The main function which runs the training and fine-tuning for one seed. You can run the file by calling the following in the multiclass folder:

python main.py [arguments]

It has the following arguments:

--use-cuda: Flag to enable GPU acceleration if available.
--path: Path to the data directory.
--model_name: Name of the model used to embed sentences.
--pc: Flag to use pre-calculated embeddings.
--ratio: Specifies the amount of noise added to the ratings.
--k: Determines the number of comparisons to use during fine-tuning.
--epochs-t: Number of epochs for training.
--epochs-f: Number of epochs for fine-tuning.
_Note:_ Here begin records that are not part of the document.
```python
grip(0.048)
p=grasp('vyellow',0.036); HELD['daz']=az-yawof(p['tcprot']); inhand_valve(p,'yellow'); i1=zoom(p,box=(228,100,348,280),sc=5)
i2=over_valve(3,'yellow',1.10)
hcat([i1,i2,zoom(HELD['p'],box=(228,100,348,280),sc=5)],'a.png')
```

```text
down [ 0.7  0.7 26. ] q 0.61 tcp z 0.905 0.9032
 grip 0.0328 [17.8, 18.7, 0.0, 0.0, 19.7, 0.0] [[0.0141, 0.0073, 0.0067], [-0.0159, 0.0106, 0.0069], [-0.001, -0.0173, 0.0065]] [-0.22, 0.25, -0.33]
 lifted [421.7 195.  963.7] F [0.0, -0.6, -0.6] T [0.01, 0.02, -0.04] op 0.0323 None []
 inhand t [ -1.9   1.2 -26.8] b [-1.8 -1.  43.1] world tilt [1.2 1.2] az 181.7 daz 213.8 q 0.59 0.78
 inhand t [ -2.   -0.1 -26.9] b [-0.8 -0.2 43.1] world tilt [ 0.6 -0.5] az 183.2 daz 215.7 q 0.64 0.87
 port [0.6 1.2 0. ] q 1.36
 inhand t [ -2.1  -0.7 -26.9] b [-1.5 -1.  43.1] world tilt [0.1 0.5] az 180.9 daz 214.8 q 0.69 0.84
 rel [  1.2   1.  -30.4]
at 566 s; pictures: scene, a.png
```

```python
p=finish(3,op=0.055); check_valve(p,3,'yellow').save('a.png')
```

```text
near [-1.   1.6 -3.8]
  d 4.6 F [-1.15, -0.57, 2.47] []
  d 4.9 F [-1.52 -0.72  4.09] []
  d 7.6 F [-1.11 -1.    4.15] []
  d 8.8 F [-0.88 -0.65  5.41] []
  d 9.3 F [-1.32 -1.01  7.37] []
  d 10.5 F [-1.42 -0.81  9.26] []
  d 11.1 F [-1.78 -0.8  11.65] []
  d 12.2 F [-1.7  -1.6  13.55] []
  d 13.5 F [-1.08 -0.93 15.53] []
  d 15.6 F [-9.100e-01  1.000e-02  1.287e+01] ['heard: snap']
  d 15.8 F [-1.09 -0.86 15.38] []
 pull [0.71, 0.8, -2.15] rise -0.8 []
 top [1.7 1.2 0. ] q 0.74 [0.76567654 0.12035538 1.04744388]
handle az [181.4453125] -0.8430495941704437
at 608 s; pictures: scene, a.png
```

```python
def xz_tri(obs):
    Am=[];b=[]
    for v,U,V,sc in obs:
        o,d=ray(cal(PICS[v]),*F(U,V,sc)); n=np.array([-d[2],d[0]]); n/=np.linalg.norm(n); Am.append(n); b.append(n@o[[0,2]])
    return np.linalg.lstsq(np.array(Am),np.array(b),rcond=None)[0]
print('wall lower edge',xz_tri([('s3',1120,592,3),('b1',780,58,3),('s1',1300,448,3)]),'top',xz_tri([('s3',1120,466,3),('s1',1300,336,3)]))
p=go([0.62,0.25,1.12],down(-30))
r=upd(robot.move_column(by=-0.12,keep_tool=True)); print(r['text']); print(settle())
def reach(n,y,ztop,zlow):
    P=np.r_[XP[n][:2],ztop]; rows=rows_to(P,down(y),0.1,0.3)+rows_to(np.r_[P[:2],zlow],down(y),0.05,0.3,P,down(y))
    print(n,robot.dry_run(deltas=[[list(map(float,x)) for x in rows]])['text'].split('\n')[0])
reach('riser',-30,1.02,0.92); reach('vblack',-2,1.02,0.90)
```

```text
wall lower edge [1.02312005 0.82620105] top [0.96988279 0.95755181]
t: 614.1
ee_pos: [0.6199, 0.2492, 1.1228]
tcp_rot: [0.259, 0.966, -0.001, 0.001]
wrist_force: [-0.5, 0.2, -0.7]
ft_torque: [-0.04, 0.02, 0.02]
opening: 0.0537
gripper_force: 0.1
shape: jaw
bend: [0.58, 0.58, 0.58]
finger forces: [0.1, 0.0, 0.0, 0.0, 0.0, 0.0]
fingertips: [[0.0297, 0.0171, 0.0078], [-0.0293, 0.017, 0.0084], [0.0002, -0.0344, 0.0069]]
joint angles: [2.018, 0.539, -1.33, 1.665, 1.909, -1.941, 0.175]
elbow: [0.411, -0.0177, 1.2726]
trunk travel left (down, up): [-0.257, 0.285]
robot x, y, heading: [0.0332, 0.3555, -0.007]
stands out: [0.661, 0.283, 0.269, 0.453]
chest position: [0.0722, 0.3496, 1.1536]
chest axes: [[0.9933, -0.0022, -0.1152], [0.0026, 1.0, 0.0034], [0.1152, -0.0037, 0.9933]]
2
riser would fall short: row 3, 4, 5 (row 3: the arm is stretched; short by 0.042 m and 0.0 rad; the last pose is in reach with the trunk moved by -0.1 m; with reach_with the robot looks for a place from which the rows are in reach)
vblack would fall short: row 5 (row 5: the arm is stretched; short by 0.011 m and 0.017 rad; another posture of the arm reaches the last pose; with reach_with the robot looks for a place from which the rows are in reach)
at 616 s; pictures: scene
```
To run the experiment for multiple seeds, multiple noise levels and create a plot, you can run the following file in the folder multiclass:

python config.py [arguments]

With the following arguments:

--use-cuda: Flag to enable GPU acceleration if available.
--path: Path to the data directory.
--model_name: Name of the model used to embed sentences.
--pc: Flag to use pre-calculated embeddings.
--ratio: Specifies the amount of noise added to the ratings.
--k: Determines the number of comparisons to use during fine-tuning.
--epochs-t: Number of epochs for training.
--epochs-f: Number of epochs for fine-tuning.

Binary

The main function which runs the training and fine-tuning for one seed. You can run the file by calling the following in the binary folder:

python main.py [arguments]

It has the following arguments:

--use-cuda: Flag to enable GPU acceleration if available.
--path: Path to the data directory.
--model_name: Name of the model used to embed sentences.
--pc: Flag to use pre-calculated embeddings.
--ratio: Specifies the amount of noise added to the ratings.
--epochs-t: Number of epochs for training.
--epochs-f: Number of epochs for fine-tuning.

To run the experiment for multiple seeds, multiple noise levels and create a plot, you can run the following file in the folder binary:

python config.py [arguments]

With the following arguments:

--use-cuda: Flag to enable GPU acceleration if available.
--path: Path to the data directory.
--model_name: Name of the model used to embed sentences.
--pc: Flag to use pre-calculated embeddings.
--ratio: Specifies the amount of noise added to the ratings.
--epochs-t: Number of epochs for training.
--epochs-f: Number of epochs for fine-tuning.

Authors

This research project is done by Noa Nonkes, from the University of Amsterdam.